How ‘Yellowjackets’ Delivered One Of The Most Accurate Depictions Of Menstruation In Years
Periods don't stop in life-or-death situations.
If a bunch of teenage girls were stranded in the wilderness for 19 months, menstruation would be a significant consideration for them — but while most survival dramas brush over how periods would be tackled in demanding situations, Yellowjackets doesn’t shy away from depicting the necessary logistics.
— Warning: Minor spoilers for Yellowjackets ahead. —
The Showtime TV series follows an amateur high school soccer team in the late ’90s whose plane crashes into an Ontario forest on their way to a national competition. While sworn to secrecy as suburban adults, flashbacks reveal the horrific and gritty ordeals the characters undertake to ensure their survival — from the extremities of ritual sacrifice to the mundanity of period rags.
Blood Hive
In episode five, the main characters have finally been in each other’s company for long enough that their cycles sync up. While still holding onto hope that they’ll be found and rescued, they are forced to get resourceful to pass the time.
Makeshift pads are fashioned from torn up, salvaged clothing that survived the wreck. The girls take turns stewing them in pots, stirring the scraps with a stick to sterilise and reuse again, without censoring the deep red hues that bubble in boiling water. “Bloody soldiers on the left, and breakfast on the right, okay? Don’t mess them up like Travis did,” joked teammate Akilah about one of the three guys who survived the crash with them.
The scenes are short but there, and not only add to the realism of the situation, but set up vital parts of the plot. Travis accuses his co-hunter Nat of scaring off prey with her menstrual scent, and the naive justifications and banter of the teenage boy star sets the foundation of a long-term relationship between the two.
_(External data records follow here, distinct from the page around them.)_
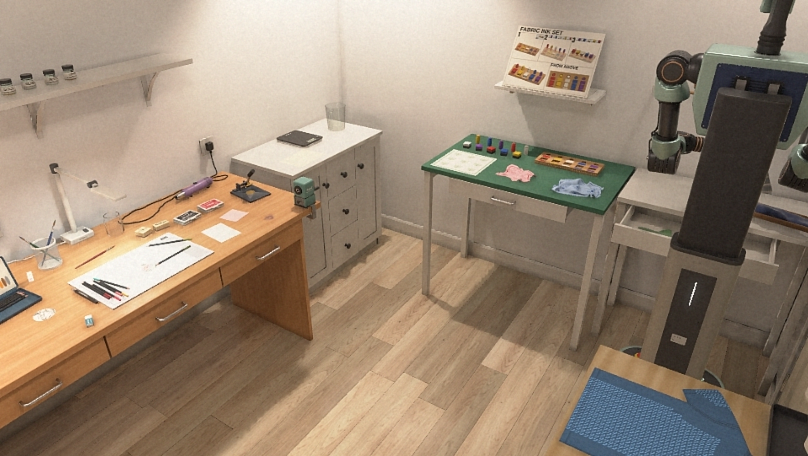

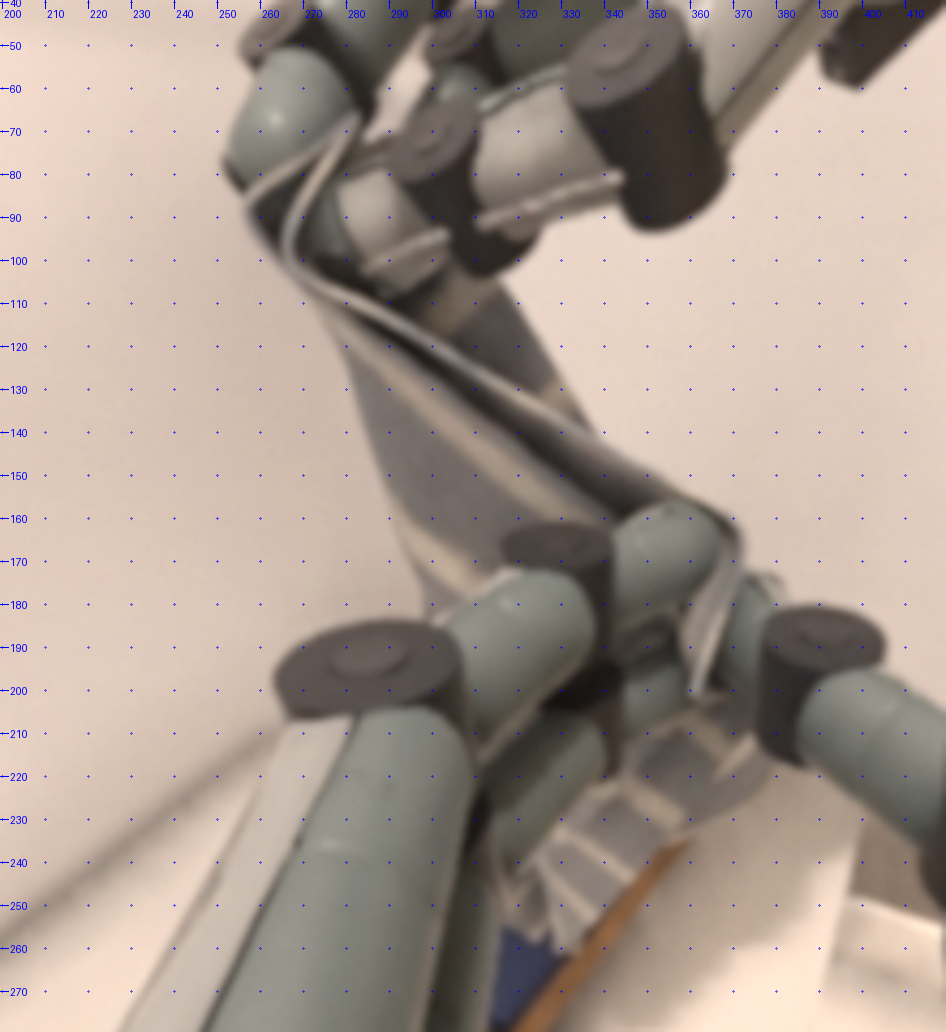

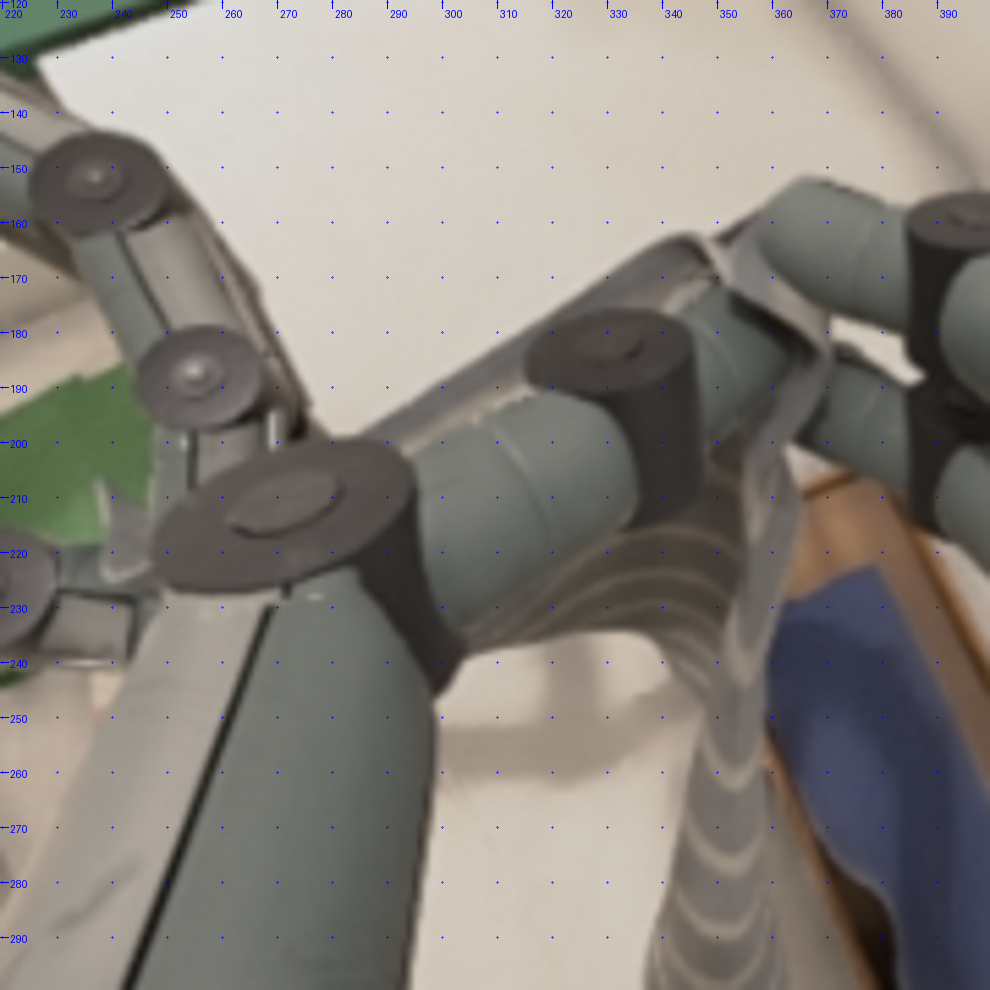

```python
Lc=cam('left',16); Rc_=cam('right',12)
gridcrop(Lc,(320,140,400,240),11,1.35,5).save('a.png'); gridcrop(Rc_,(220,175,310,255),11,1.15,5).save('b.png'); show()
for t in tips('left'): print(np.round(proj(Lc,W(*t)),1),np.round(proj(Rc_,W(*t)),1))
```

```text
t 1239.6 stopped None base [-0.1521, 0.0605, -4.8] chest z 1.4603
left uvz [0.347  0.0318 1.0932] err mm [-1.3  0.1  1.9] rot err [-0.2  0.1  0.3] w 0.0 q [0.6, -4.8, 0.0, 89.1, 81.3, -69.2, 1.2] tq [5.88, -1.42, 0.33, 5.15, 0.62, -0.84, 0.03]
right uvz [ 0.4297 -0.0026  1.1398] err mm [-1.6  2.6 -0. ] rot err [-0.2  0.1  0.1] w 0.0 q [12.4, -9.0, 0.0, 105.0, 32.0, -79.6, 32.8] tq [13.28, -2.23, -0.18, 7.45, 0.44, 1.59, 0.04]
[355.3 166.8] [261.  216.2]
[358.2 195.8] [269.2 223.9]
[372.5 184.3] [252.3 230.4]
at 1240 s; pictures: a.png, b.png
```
Meanwhile, team leader Jackie groans and pouts when prodded awake in the morning, complaining of cramps as she begrudgingly wriggles off her mattress. A few hours later, her best friend Shauna dips a rag in the blood of a butchered deer to mask her pregnancy from sleeping with Jackie’s boyfriend the night before their fateful flight.
Suspended Belief
What separates Yellowjackets from others in its genre — both fictional and in real life — is that the indiscriminate timing of menstruation is addressed. Audiences aren’t left to wonder if Katniss had to beg a sponsor to parachute a pack of pads into the arena like in the Hunger Games, or how periods aren’t a bigger factor in The Walking Dead.
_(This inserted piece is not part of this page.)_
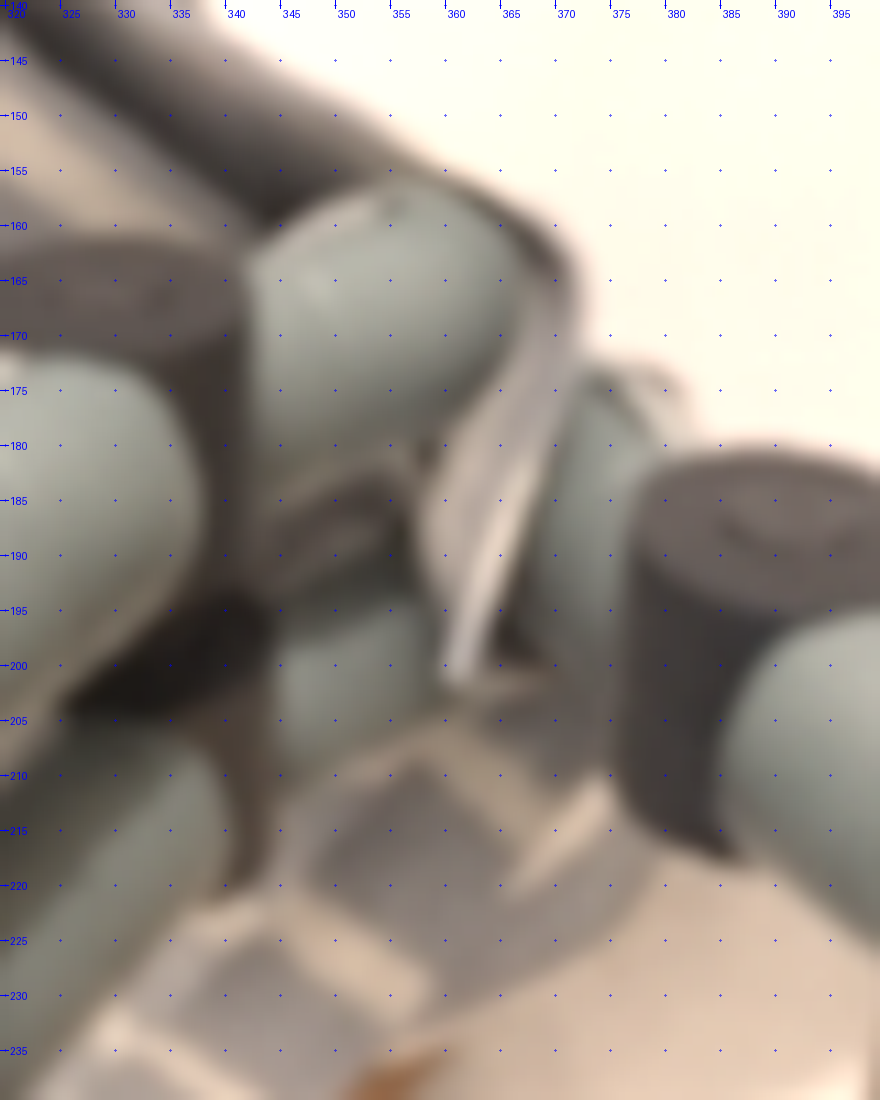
“I was ending my period the first day that we started, so then I actually had my period again there,” explained former reality TV contestant Lauren-Ashley Beck from Survivor: Island of the Idols off-air. Having used her tampons from her first cycle on set, she had to beg producers to give her more, and told Insider it took a full day to receive the supplies.
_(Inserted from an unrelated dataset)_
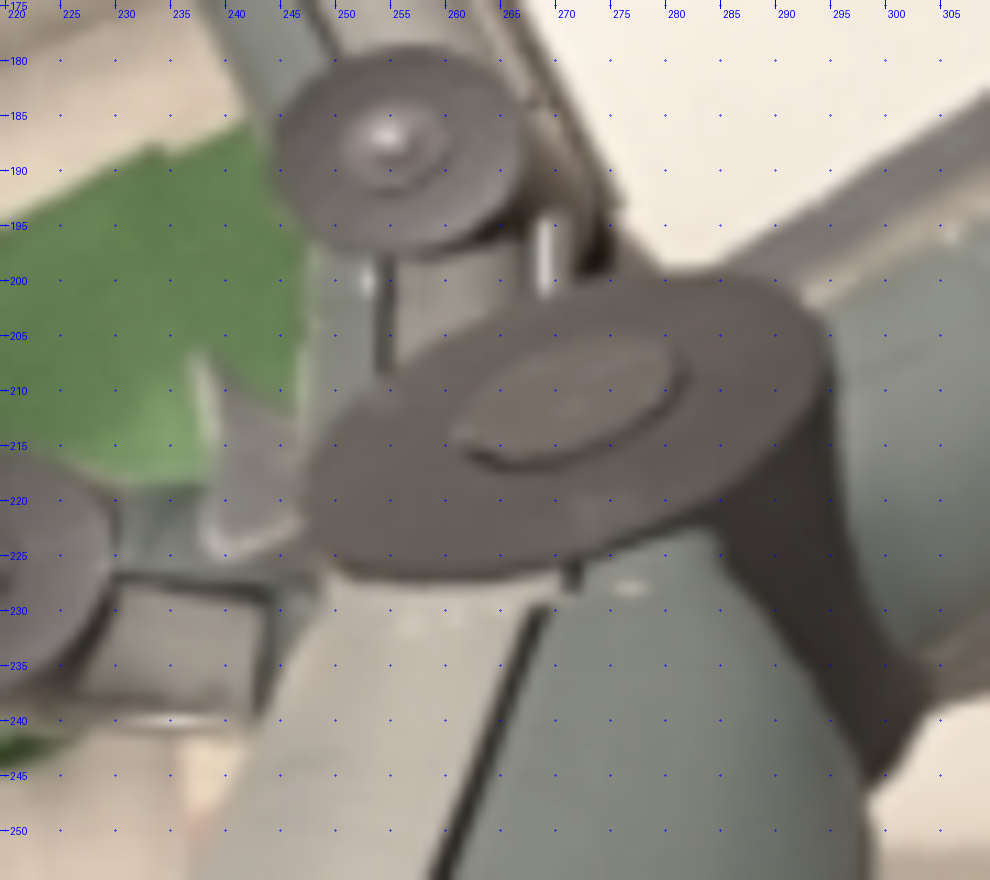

Showing periods, and giving thought to what the practicalities of having one are, normalises a very natural occurrence…
Other cohorts explained that they didn’t fully feel ‘clean’ with their limited period product stock, how PMS affected their group, and how they feared being around sharks around their time of month — comments that could go far if actually broadcast on the show itself, rather than ignore that they happen at all.
The conversation around period representation in predicaments aligns with how, despite being in trying circumstances, most TV shows and movies depict women in SciFi, apocalypse, and wilderness survival environments as always looking put together — as if razors and blowout brushes would be a priority scavenge in a life-or-death situation, but menstrual cups wouldn’t.
Period Representation
One of the closest examples to Yellowjackets is the 1980 film Blue Lagoon, where two cousins are shipwrecked, and forced to navigate a wild terrain as pre-teens. Protagonist Emmeline is horrified to discover her first period while swimming, and doesn’t know what it is or means.
“I’m just impressed that a survival movie actually touched upon the topic of menstruation,” a user commented under a clip of the scene. “That’s usually one of those unanswered questions writers just kind of hope you won’t think about.”
The media and entertainment industries have come far in depicting menstruation in the last few years — from a groundbreaking period sex scene in I May Destroy You, to influencers videoing real menstrual blood on TikTok. Showing periods, and giving thought to what the practicalities of having one are, not only normalises a very natural occurrence, but validates the experiences of women and people who menstruate no matter what’s happening in their life.
It paints people as they are in actuality — not just in a way that makes others feel comfortable.